ParaView Summit, June 4-5, 2007
Time | Length | Item | Who | Slides |
---|---|---|---|---|
8:30 | 0.5 hr | Coffee and knock-knock jokes | All | |
9:00 | 1.5 hr | InfoVis
|
Wylie | |
10:30 | 0.5 hr | Review of representation/view architecture | Ayachit | |
11:00 | 1.5 hr | Lunch | All | |
12:30 | 1.0 hr | More Time Support
|
Geveci | |
1:30 | 1.0 hr | Rollout strategy | Rogers | |
2:30 | 1.0 hr | Making an impact | Rogers | |
3:30 | Party Time! | All |
Time | Length | Item | Who | Slides |
---|---|---|---|---|
8:30 | 0.5 hr | Coffee and knock-knock jokes | All | |
9:00 | 0.5 hr | Software methodology | Greenfield | |
9:30 | 0.5 hr | Data Centric Scripting Interface | Geveci | |
10:00 | 1.0 hr | User focus | ParaView Users | |
11:00 | 1.5 hr | Lunch | All | |
12:30 | 2.0 hr | Monthly deliverables for 3.2 and 3.4 | Greenfield | |
2:30 | 0.5 hr | Porting to Red Storm | Karelitz | |
3:00 | 0.5 hr | Exodus multi-block | Geveci | |
3:30 | 0.5 hr | Browser Icons | Moreland | |
4:00 | 0.5 hr | Default Color Map | Moreland |
Fast Path for Temporal Data
We had a conversation about a fast past for grabbing temporal plots from the exodus reader. The issue is that the current plot over time filter does the most generic thing by asking for time steps sequentially from upstream filters, which load in the entire data each time. The exodus reader, however, is capable for getting data for all time steps for a single point or cell variable. Thus, the current method for getting data over time is a huge waste. We need some special mechanism for getting this type of request to the exodus reader and the result back to the filter. Several approaches were considered.
Small Spatial Requests
Right now, spatial extents tend to be large and sometimes vague chucks (piece 1 of n) and temporal extents tend to be small and specific (timestep x). We could define a different type of extent where you specify point x or cell y and then a range of timesteps. In this case, the exodus reader would, say, output a rectilinear grid with data over time.
The issue with this approach is that it could cause thrashing with the pipeline. It is inevitable that the output of exodus will be sent to some filters that are using its unstructured grid spatial output. When this one filter generates a rectilinear grid, the data will have to be reread and executed for the unstructured grid filters. Once those filters rexecute, a change for the plot will cause a reread/execute again, and so forth.
Second Pipeline
One idea is to build a second pipeline when adding this special temporal plot filter. This second pipeline will mimic the first pipeline, run through the same filter types. From the GUI, this will simply look like a single filter.
The issue with this approach is that it creates a heavy burden on the GUI code. The GUI has to identify the pipeline sequences that will support this special fast path temporal plot, then construct this second pipeline, and then maintain the two pipelines.
Pipeline Extensions
Now that we have the new executor pipeline mechanism, we should be able to implement this with pipeline extensions. A reader such as exodus that supports this special point/cell value over time query can advertise this capability by sending a special key in its output or request object during the update extent phase of the pipeline execution. Filters that can pass this type of data correctly (such as calculator and perhaps programmable filter) can pass this key whereas by default it will stop at filters. The extract over time filter can then see this key and send a special request upstream for the data over time.

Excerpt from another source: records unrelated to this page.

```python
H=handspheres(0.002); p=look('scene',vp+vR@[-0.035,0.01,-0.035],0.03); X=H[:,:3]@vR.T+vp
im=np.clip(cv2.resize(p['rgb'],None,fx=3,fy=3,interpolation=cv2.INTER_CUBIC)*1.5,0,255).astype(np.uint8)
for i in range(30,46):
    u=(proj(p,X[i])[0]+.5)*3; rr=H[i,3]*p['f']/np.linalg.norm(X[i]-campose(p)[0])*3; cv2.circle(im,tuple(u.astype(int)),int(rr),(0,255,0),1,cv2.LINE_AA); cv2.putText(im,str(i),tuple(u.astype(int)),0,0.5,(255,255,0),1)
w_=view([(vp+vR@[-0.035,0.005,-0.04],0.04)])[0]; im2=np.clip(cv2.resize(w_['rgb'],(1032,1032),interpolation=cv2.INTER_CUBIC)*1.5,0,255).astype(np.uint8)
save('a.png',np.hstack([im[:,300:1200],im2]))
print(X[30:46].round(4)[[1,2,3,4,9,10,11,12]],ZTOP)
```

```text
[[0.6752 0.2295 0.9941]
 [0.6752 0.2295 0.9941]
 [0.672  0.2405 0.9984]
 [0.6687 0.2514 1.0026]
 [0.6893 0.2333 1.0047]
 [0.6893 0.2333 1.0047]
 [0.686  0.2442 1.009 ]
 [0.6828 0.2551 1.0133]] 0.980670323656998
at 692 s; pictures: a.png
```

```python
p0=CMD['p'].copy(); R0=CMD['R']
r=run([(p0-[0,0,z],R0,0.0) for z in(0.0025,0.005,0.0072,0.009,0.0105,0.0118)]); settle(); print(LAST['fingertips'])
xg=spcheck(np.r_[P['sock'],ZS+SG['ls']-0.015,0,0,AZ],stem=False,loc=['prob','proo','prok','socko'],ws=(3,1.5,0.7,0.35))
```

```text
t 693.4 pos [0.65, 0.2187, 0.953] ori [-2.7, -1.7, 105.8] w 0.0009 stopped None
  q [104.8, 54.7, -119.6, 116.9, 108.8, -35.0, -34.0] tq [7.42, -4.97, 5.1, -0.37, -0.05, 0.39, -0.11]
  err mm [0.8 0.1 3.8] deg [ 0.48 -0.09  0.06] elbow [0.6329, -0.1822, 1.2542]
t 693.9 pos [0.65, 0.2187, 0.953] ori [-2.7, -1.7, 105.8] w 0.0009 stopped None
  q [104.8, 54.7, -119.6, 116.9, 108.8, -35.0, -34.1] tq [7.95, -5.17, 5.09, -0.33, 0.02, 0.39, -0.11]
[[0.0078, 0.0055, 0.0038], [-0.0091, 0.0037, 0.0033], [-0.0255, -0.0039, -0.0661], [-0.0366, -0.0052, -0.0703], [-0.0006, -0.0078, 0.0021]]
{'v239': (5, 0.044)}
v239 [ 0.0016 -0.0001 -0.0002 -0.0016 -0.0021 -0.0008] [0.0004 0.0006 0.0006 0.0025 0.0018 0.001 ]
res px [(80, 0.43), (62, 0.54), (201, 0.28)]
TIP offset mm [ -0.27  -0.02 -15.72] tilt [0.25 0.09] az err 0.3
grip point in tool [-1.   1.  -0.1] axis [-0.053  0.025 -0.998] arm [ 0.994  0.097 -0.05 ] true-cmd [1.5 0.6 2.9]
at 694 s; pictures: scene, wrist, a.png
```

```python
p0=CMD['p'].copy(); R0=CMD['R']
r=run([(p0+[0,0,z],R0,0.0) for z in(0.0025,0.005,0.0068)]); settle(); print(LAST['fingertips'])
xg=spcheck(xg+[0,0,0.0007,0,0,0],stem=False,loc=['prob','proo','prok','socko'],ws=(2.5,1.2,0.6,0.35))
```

The only question here is how the actual data gets passed back down the pipeline. It could be shoved into the field data so that it can be easily delivered in the existing request data pipeline request. Or, we could change the executor so that there is a special update phase for this other type of data.
The advantage of this approach is that once it is in place, it can just work without some special hacking on the GUI code or the user's part. The fast path will automatically be used when available, and not otherwise. The only effect on the user's part is change in performance. To help the user, we may want to add an icon in the GUI that warns the user when the fast path will not be used.
Rollout Strategy
Dave R.'s lofty goal is to have 100 users per month by next year. To get this, as we roll out we need to identify chunks of users in new markets. Let's try to get 20 people at a time. For example, Jon Goldman is working with a plotting application with the electrical folks. Every user of this new tool will be a new user for ParaView.
Another issue is that our customer priority has flipped on us. In the past, the Alegra code was our focus. Now we are told that Sandia's electrical work really distinguishes from other labs, and is therefore more important. The Sierra suite of codes is also very important. The family of analysis is becoming an important part of our work. Scripting is also important. This can generate a lot of new users.